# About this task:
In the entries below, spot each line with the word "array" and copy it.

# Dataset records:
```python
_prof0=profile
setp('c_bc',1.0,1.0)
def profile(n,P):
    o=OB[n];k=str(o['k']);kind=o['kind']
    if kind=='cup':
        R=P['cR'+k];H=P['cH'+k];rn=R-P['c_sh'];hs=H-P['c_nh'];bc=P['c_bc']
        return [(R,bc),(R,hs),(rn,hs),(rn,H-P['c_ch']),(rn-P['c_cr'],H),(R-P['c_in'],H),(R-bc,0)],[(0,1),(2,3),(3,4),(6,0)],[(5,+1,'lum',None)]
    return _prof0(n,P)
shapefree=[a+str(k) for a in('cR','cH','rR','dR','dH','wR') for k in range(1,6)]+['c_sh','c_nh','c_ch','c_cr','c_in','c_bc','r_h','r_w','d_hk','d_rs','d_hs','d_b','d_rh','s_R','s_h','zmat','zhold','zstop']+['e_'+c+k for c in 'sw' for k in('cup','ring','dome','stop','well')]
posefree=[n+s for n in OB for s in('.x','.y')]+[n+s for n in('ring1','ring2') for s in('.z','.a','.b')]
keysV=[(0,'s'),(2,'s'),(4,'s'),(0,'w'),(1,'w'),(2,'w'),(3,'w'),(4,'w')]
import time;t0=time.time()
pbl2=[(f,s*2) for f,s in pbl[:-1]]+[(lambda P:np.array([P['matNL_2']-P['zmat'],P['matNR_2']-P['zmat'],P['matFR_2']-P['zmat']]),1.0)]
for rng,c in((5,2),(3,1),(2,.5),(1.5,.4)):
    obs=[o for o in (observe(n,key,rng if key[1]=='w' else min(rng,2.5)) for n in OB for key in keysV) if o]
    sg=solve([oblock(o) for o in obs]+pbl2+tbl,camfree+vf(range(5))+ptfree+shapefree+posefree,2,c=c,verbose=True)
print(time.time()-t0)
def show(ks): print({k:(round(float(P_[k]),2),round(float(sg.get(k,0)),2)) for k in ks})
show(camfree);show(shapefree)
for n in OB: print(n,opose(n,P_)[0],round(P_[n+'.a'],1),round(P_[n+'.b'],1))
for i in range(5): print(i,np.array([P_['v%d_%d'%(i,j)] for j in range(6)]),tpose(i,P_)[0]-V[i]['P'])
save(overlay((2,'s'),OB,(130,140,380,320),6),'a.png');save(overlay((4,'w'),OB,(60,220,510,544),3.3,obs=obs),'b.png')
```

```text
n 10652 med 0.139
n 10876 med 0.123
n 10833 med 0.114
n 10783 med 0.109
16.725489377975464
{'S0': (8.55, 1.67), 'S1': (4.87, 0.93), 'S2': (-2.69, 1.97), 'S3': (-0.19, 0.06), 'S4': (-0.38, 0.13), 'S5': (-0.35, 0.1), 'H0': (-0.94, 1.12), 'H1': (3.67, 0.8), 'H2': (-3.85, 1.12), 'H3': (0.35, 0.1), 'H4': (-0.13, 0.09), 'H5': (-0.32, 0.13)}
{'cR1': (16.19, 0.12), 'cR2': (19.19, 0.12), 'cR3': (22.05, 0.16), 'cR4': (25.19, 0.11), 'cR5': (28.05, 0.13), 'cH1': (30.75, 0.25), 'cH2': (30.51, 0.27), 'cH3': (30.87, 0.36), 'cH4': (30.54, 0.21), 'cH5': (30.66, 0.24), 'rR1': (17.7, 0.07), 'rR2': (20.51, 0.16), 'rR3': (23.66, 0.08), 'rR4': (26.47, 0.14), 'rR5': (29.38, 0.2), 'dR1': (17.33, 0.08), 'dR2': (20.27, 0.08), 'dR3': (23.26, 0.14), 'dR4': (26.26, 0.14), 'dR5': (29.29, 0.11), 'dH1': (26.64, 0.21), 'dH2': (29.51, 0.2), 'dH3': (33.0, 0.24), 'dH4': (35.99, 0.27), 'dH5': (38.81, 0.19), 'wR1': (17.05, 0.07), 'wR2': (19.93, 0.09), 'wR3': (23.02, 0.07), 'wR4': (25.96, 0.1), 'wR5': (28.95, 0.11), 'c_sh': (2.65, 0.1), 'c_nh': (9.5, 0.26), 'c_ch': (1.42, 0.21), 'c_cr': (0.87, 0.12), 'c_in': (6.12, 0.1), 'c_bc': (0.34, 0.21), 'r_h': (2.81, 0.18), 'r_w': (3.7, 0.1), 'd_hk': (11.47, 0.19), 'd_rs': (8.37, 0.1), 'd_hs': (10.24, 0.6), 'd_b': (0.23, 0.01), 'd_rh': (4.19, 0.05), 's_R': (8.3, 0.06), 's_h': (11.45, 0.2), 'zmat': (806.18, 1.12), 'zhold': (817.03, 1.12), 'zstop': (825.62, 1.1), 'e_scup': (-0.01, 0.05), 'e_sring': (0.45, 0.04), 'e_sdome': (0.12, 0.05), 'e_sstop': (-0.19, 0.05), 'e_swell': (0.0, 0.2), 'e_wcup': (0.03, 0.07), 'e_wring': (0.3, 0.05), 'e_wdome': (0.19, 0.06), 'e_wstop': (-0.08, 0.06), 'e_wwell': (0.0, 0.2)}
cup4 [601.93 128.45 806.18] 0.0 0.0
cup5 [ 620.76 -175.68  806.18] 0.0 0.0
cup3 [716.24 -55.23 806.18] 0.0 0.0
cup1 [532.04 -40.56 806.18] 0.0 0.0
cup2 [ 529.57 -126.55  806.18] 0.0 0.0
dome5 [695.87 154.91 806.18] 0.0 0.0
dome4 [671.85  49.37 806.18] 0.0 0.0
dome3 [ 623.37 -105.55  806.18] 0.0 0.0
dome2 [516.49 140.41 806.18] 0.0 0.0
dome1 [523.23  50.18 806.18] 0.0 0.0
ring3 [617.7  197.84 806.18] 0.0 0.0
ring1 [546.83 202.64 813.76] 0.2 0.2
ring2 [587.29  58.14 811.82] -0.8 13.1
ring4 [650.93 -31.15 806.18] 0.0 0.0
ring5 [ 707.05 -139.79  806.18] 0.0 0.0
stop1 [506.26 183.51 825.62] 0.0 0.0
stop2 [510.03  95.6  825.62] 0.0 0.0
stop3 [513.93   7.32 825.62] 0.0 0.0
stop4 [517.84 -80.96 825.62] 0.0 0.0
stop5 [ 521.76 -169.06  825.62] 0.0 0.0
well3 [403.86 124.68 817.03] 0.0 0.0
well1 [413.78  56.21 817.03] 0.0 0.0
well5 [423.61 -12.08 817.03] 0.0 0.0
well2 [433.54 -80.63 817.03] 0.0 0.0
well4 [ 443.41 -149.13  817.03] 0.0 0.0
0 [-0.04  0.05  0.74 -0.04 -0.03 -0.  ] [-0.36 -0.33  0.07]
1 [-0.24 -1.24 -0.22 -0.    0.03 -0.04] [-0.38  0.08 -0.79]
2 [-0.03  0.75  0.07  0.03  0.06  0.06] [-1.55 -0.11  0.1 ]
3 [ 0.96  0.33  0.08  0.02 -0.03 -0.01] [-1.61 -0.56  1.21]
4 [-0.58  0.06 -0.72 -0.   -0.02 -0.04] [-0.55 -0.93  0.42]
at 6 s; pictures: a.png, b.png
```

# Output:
pbl2=[(f,s*2) for f,s in pbl[:-1]]+[(lambda P:np.array([P['matNL_2']-P['zmat'],P['matNR_2']-P['zmat'],P['matFR_2']-P['zmat']]),1.0)]
for i in range(5): print(i,np.array([P_['v%d_%d'%(i,j)] for j in range(6)]),tpose(i,P_)[0]-V[i]['P'])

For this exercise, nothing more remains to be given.